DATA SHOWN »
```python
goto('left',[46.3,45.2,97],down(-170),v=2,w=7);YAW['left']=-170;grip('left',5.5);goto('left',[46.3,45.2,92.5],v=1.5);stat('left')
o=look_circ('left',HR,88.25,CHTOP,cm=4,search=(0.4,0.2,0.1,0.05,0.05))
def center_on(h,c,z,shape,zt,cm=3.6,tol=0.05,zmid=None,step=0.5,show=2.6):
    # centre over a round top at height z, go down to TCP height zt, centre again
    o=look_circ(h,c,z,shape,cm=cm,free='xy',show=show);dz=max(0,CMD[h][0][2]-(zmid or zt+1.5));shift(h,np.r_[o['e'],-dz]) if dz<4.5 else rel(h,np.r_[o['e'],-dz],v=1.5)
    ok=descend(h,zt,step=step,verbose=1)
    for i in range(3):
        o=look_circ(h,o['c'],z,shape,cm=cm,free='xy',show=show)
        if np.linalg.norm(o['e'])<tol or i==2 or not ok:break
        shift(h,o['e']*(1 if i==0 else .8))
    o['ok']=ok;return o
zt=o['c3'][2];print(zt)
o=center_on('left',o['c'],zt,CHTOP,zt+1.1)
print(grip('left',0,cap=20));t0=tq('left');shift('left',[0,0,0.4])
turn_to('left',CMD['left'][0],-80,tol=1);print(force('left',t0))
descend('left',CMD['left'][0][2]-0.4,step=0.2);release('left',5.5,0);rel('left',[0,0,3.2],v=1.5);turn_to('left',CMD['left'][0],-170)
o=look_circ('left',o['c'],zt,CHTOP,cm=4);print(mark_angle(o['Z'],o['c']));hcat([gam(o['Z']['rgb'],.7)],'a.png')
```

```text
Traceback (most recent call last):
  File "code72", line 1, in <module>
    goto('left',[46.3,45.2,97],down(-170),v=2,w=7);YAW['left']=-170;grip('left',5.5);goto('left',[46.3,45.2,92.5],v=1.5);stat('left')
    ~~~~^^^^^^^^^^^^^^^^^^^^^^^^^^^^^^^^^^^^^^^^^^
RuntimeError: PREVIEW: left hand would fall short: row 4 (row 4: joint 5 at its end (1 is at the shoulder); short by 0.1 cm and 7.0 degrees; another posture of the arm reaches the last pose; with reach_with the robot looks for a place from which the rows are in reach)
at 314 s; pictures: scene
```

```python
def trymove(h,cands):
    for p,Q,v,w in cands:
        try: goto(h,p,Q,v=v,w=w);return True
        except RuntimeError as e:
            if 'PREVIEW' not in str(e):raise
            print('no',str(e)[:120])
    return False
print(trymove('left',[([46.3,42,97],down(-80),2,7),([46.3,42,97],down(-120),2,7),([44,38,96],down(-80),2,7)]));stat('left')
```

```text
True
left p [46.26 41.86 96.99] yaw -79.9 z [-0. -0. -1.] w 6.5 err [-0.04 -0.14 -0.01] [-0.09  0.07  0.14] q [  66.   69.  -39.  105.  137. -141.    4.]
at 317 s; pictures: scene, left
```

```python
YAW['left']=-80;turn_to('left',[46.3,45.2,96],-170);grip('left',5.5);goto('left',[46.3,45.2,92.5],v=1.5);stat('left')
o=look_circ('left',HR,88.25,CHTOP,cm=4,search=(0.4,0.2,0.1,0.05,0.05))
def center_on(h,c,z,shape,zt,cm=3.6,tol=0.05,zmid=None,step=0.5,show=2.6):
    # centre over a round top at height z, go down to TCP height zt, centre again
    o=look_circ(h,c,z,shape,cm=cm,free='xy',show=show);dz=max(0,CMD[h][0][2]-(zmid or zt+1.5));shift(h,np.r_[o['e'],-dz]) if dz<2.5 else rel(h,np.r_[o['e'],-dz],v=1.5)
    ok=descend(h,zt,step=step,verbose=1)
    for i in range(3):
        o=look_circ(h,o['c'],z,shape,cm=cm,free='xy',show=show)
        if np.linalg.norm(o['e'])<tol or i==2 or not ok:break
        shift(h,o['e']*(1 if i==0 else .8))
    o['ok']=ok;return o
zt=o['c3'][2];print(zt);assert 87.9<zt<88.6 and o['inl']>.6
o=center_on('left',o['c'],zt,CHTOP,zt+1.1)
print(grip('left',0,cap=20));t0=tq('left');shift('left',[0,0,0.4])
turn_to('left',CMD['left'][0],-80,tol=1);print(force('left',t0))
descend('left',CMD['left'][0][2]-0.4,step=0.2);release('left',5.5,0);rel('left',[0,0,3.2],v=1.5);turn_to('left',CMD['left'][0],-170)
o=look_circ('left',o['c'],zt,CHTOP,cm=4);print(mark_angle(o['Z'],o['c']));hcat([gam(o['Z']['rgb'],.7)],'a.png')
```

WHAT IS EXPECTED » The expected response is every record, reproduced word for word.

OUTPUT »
```python
goto('left',[46.3,45.2,97],down(-170),v=2,w=7);YAW['left']=-170;grip('left',5.5);goto('left',[46.3,45.2,92.5],v=1.5);stat('left')
o=look_circ('left',HR,88.25,CHTOP,cm=4,search=(0.4,0.2,0.1,0.05,0.05))
def center_on(h,c,z,shape,zt,cm=3.6,tol=0.05,zmid=None,step=0.5,show=2.6):
    # centre over a round top at height z, go down to TCP height zt, centre again
    o=look_circ(h,c,z,shape,cm=cm,free='xy',show=show);dz=max(0,CMD[h][0][2]-(zmid or zt+1.5));shift(h,np.r_[o['e'],-dz]) if dz<4.5 else rel(h,np.r_[o['e'],-dz],v=1.5)
    ok=descend(h,zt,step=step,verbose=1)
    for i in range(3):
        o=look_circ(h,o['c'],z,shape,cm=cm,free='xy',show=show)
        if np.linalg.norm(o['e'])<tol or i==2 or not ok:break
        shift(h,o['e']*(1 if i==0 else .8))
    o['ok']=ok;return o
zt=o['c3'][2];print(zt)
o=center_on('left',o['c'],zt,CHTOP,zt+1.1)
print(grip('left',0,cap=20));t0=tq('left');shift('left',[0,0,0.4])
turn_to('left',CMD['left'][0],-80,tol=1);print(force('left',t0))
descend('left',CMD['left'][0][2]-0.4,step=0.2);release('left',5.5,0);rel('left',[0,0,3.2],v=1.5);turn_to('left',CMD['left'][0],-170)
o=look_circ('left',o['c'],zt,CHTOP,cm=4);print(mark_angle(o['Z'],o['c']));hcat([gam(o['Z']['rgb'],.7)],'a.png')
```

```text
Traceback (most recent call last):
  File "code72", line 1, in <module>
    goto('left',[46.3,45.2,97],down(-170),v=2,w=7);YAW['left']=-170;grip('left',5.5);goto('left',[46.3,45.2,92.5],v=1.5);stat('left')
    ~~~~^^^^^^^^^^^^^^^^^^^^^^^^^^^^^^^^^^^^^^^^^^
RuntimeError: PREVIEW: left hand would fall short: row 4 (row 4: joint 5 at its end (1 is at the shoulder); short by 0.1 cm and 7.0 degrees; another posture of the arm reaches the last pose; with reach_with the robot looks for a place from which the rows are in reach)
at 314 s; pictures: scene
```

```python
def trymove(h,cands):
    for p,Q,v,w in cands:
        try: goto(h,p,Q,v=v,w=w);return True
        except RuntimeError as e:
            if 'PREVIEW' not in str(e):raise
            print('no',str(e)[:120])
    return False
print(trymove('left',[([46.3,42,97],down(-80),2,7),([46.3,42,97],down(-120),2,7),([44,38,96],down(-80),2,7)]));stat('left')
```

```text
True
left p [46.26 41.86 96.99] yaw -79.9 z [-0. -0. -1.] w 6.5 err [-0.04 -0.14 -0.01] [-0.09  0.07  0.14] q [  66.   69.  -39.  105.  137. -141.    4.]
at 317 s; pictures: scene, left
```

```python
YAW['left']=-80;turn_to('left',[46.3,45.2,96],-170);grip('left',5.5);goto('left',[46.3,45.2,92.5],v=1.5);stat('left')
o=look_circ('left',HR,88.25,CHTOP,cm=4,search=(0.4,0.2,0.1,0.05,0.05))
def center_on(h,c,z,shape,zt,cm=3.6,tol=0.05,zmid=None,step=0.5,show=2.6):
    # centre over a round top at height z, go down to TCP height zt, centre again
    o=look_circ(h,c,z,shape,cm=cm,free='xy',show=show);dz=max(0,CMD[h][0][2]-(zmid or zt+1.5));shift(h,np.r_[o['e'],-dz]) if dz<2.5 else rel(h,np.r_[o['e'],-dz],v=1.5)
    ok=descend(h,zt,step=step,verbose=1)
    for i in range(3):
        o=look_circ(h,o['c'],z,shape,cm=cm,free='xy',show=show)
        if np.linalg.norm(o['e'])<tol or i==2 or not ok:break
        shift(h,o['e']*(1 if i==0 else .8))
    o['ok']=ok;return o
zt=o['c3'][2];print(zt);assert 87.9<zt<88.6 and o['inl']>.6
o=center_on('left',o['c'],zt,CHTOP,zt+1.1)
print(grip('left',0,cap=20));t0=tq('left');shift('left',[0,0,0.4])
turn_to('left',CMD['left'][0],-80,tol=1);print(force('left',t0))
descend('left',CMD['left'][0][2]-0.4,step=0.2);release('left',5.5,0);rel('left',[0,0,3.2],v=1.5);turn_to('left',CMD['left'][0],-170)
o=look_circ('left',o['c'],zt,CHTOP,cm=4);print(mark_angle(o['Z'],o['c']));hcat([gam(o['Z']['rgb'],.7)],'a.png')
```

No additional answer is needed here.